Fulton County proposes raising water rates for the next three years

Fulton County plans to raise water rates to pay for improvements to sewage treatment plants. HYOSUB SHIN / HSHIN@AJC.COM AJC FILE PHOTO

Fulton County plans to raise water rates to pay for improvements to sewage treatment plants. HYOSUB SHIN / HSHIN@AJC.COM AJC FILE PHOTO

Fulton County is considering raising water rates by 5 percent annually for the next three years.

County commissioners began raising rates in 2017, when they approved a 5 percent annual increase through 2019 to pay for more than half a billion in improvements to sewage treatment plants and other infrastructure. The next round of increases was anticipated — but the proposal is higher than what was originally expected.

David Clark, Fulton's public works director, said he initially intended to raise rates by 4 percent a year from 2020 through 2022. But the cost of expanding the Big Creek treatment plant in Roswell came to $300 million, about $50 million more than expected, so the increase is needed to cover the additional expense.

For the average resident, the new rates will mean in 2022, water will cost nearly $20 more a month than it did before the increases began two years ago. A typical household, which uses about 6,000 gallons of water monthly, will pay $76.99 a month. Now, that family pays $66.43 a month, Clark said. In 2016, before the increases began, water costs averaged $57.36 each month.

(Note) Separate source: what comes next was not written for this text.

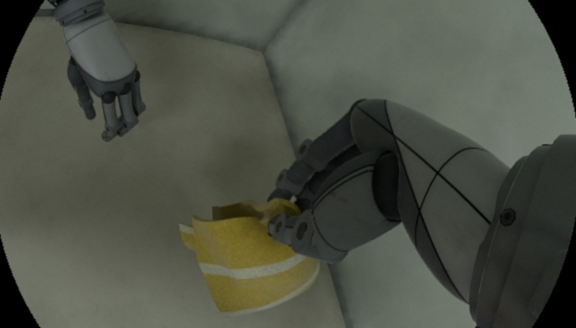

Residents will have a chance to weigh in on the proposed increases at two public hearings at the end of the month.

Even with the increase, Clark said, Fulton water users have among the cheapest rates in the area. Now, only Cobb County water costs less than Fulton. Clark anticipates in 2022 Fulton will have the fourth-cheapest water in metro Atlanta.

Still, this may not be the last rate increase in the foreseeable future.

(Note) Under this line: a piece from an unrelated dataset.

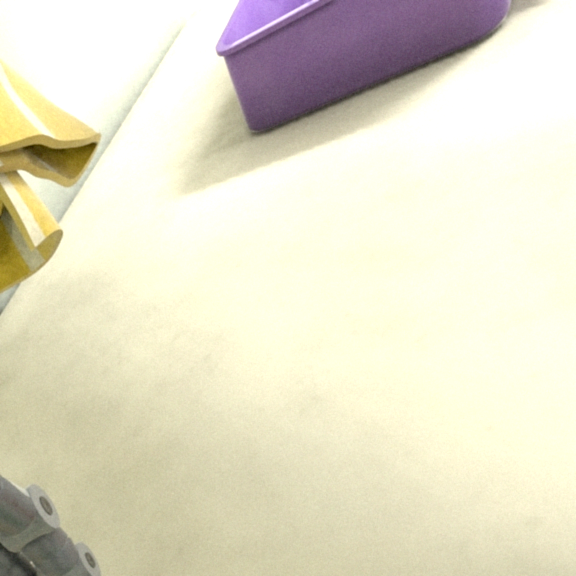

“We’re going to revisit it in another three years,” Clark said. “There are indications that we won’t need to increase it, but we don’t know until we get to that point.”

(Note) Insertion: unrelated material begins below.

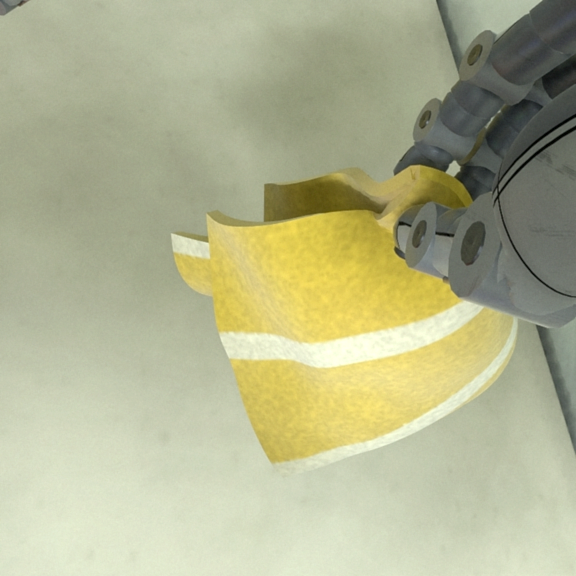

By then, he said, the Big Creek construction should largely finished, so the costs should be better known. One reason another increase might be necessary, though, is if more capacity is needed at the Camp Creek facility in south Fulton.

The Big Creek expansion is needed because that treatment plant is at capacity, Clark said. Without the work to expand its capacity to 38 million gallons a day, from 24 million gallons a day, the county's sewage system would not be able to support new development or redevelopment in north Fulton. Additionally, the expansion will be used to improve the technology at the plant, so cleaner water will be discharged into the Chattahoochee River at the end of the process.

Big Creek is the second plant to be upgraded. Upgrades to the Little River plant in Woodstock, which expand its capacity to 2.6 million gallons a day from 1 million gallons a day, are expected to be completed next summer.

If approved, the rate increases would go into effect Jan. 1.

The public meetings will take place Sept. 23 at the South Fulton Service Center at 5710 Stonewall Tell Road in College Park; and Sept. 24 at the North Fulton Service Center at 7741 Roswell Road NE in Atlanta. Both meetings will be from 5 p.m. to 8 p.m.